If he took that many ADHD meds he'd be dead on day one. Three tabs/day is a heavy dose.
• Stimulant ADHD medication use in adults is associated with decreased bone
mineral in the skull and thoracic spine.
• No other areas of axial or appendicular skeleton showed significant
differences.
• There was no dose-response effect between stimulant medication use and
bone mineral density.
• The overall effect of stimulant medications on adult
bone health is unclear.
ref: https://pmc.ncbi.nlm.nih.gov/articles/PMC9062265/how much schizophrenia is actually going to manifest in peak procreating years?
I dont think they are. Most are diagnosed in their teens or early twenties. Women slightly later than men.
Women diagnosed in their menopause are not a majority of diagnosed schizophrenics; far from.
I understood that part as merely a curiosity.
Maybe living in a world with neurotypical people who immediately dislike you [0] 'inhibits social capacity' after years of traumatic experiences piling up.
What if the number we experience now IS 1/10 of what it used to be? Would explain a lot of religious talking to God in the past.
But I think environment plays a bigger role in modern society to increase the risk of mood disorders than genetics alone.
Well there is a reason why doctors kept telling me I am a hypochondriac, but I do have a whole zoo of conditions simultaneously, and this is a pretty common state for people with hEDS and I'm on the extreme end of it. So while milder versions of it are ~2% of the population the extreme versions of it are < 1/20K.
And yeah, medical researchers are in fact in the aggregate really bad at their jobs. Look how long it took to convince surgeons to wash their hands. But a lot of the genetic stuff relies on Linear Regression for GWAS which assumes independents of SNPs, otherwise you get multicollinearity problems, this is not a safe assumption and they've confused their results as confirming their assumptions. Instead of listing everything they get wrong a much shorter list is what they get right, Dr Jessica Eccles (https://x.com/BendyBrain) does great research into Long Covid and Generalized Joint Hypermobility which should put to bed the theory that GJH is benign - still good luck trying to talk a doctor out of that train of thought.

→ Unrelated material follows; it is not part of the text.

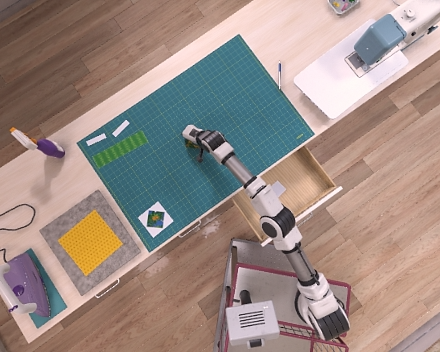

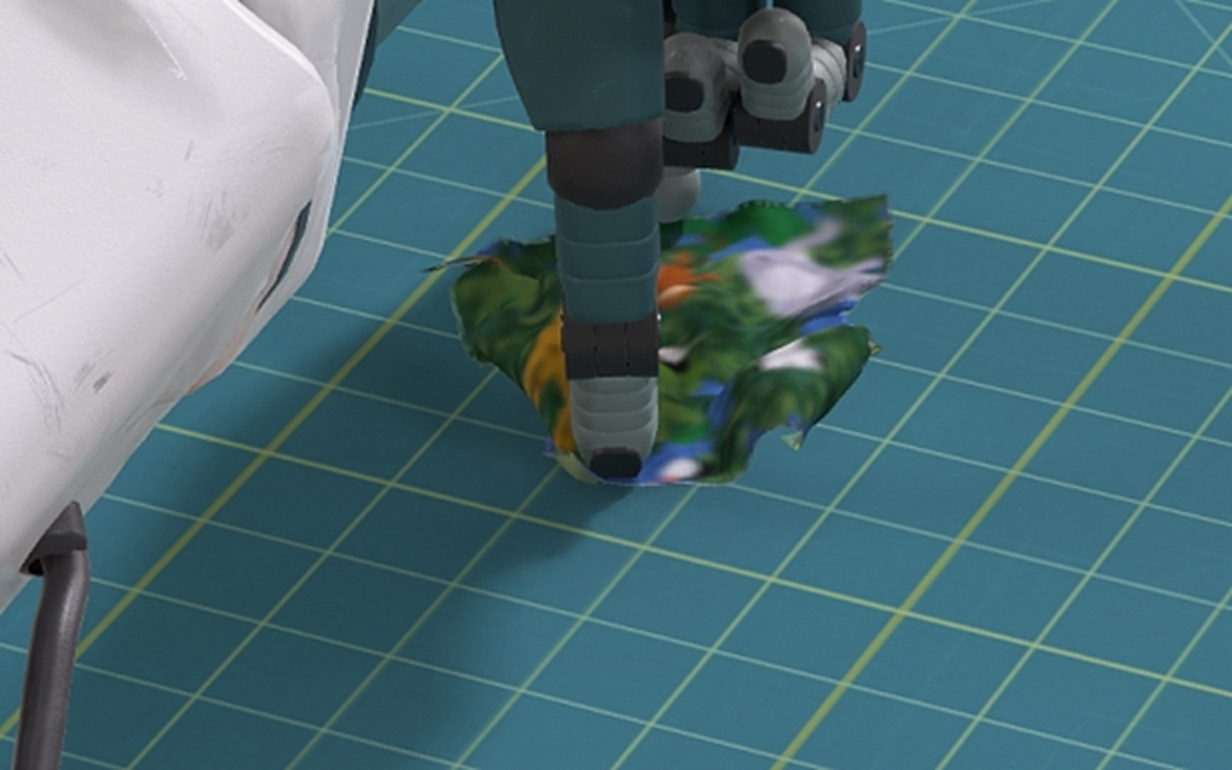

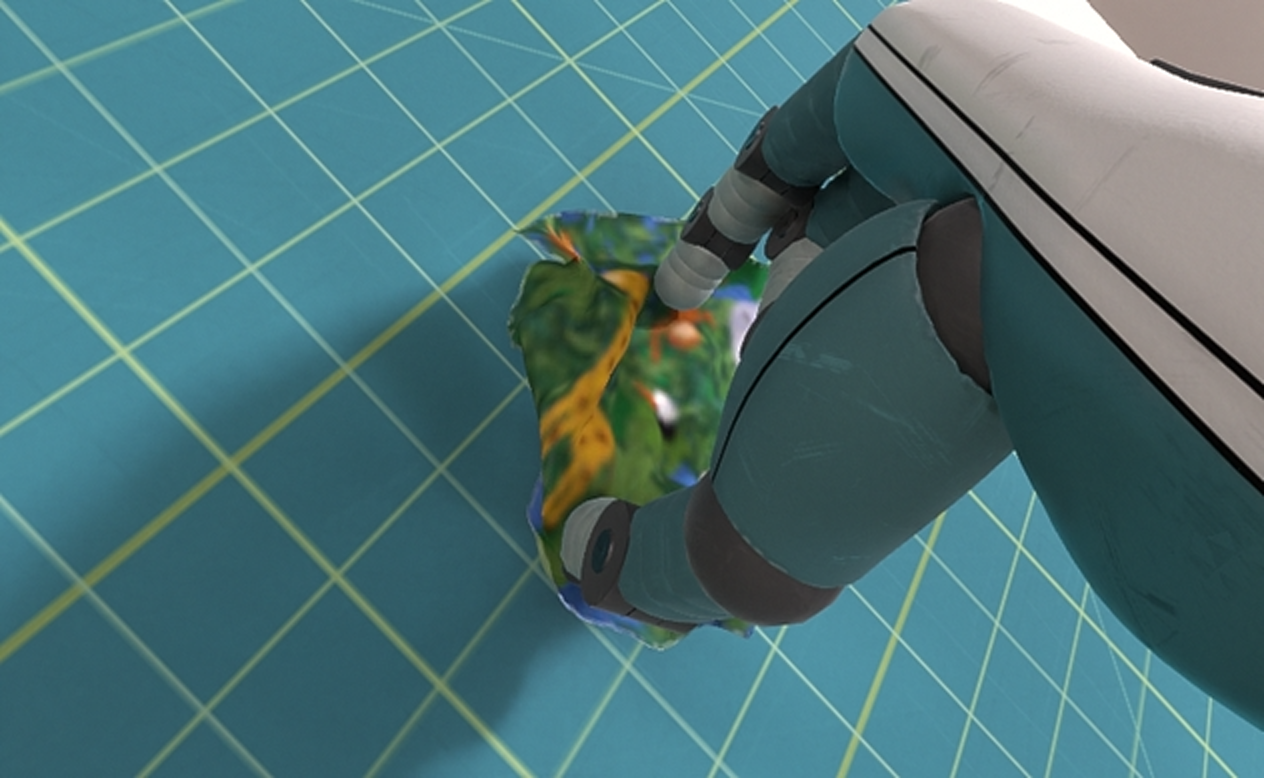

If you find someone who has hEDS the odds are they have a very large number of those things and most of them don't even know the names of most of the conditions, just one or two that bother them the most. The RCCX / hEDS list is a distinct subset of all possible things, the list of all medical maladies is far longer. It becomes highly improbable that a set of people have the same set of maladies - doctors tend to chalk this up to social contagion but that doesn't bear out. Genetic and behavioral causes have distinct diffusion patterns.
It's confirmable with WGS which I've done and I've encouraged many others to do and it turns out that you can indeed predict with a great deal of reliability if someone has TNXB / CYP21A2 SNPs. Unfortunately it's harder to find people who have C4 since they're likely to have schizophrenia.
I have an Ancestry partial genome that I've imputed to expand. Would be curious whether those SNP's are present in the data.